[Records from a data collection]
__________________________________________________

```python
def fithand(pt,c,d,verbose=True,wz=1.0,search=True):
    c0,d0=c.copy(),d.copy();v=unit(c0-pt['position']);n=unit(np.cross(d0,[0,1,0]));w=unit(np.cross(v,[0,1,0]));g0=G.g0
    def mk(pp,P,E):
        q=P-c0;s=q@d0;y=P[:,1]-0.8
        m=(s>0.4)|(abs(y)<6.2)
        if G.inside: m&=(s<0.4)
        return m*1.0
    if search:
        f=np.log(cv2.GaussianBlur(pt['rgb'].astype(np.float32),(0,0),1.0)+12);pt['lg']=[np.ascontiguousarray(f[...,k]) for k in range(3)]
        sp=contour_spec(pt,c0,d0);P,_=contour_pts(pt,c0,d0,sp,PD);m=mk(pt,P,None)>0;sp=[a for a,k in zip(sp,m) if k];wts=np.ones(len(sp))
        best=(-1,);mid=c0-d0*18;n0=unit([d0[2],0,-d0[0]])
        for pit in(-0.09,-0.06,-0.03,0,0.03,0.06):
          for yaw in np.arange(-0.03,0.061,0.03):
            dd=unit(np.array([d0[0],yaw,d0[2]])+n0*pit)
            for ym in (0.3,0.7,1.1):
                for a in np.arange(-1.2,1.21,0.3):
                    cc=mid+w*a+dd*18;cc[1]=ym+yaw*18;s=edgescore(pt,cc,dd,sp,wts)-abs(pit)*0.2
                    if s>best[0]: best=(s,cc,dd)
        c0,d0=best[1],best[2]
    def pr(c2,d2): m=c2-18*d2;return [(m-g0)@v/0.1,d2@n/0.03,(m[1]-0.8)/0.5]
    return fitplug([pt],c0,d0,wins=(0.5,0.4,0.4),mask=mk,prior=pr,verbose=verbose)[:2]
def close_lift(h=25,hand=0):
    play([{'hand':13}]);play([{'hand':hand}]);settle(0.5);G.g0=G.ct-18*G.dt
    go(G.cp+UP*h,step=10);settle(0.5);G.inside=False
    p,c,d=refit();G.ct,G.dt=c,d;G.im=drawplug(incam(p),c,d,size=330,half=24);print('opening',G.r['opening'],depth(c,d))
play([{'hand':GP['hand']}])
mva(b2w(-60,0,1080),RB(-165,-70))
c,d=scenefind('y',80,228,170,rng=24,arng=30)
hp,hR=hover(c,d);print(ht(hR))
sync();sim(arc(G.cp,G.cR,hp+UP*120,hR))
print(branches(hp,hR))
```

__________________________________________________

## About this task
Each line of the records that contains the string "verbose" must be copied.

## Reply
def fithand(pt,c,d,verbose=True,wz=1.0,search=True):
    return fitplug([pt],c0,d0,wins=(0.5,0.4,0.4),mask=mk,prior=pr,verbose=verbose)[:2]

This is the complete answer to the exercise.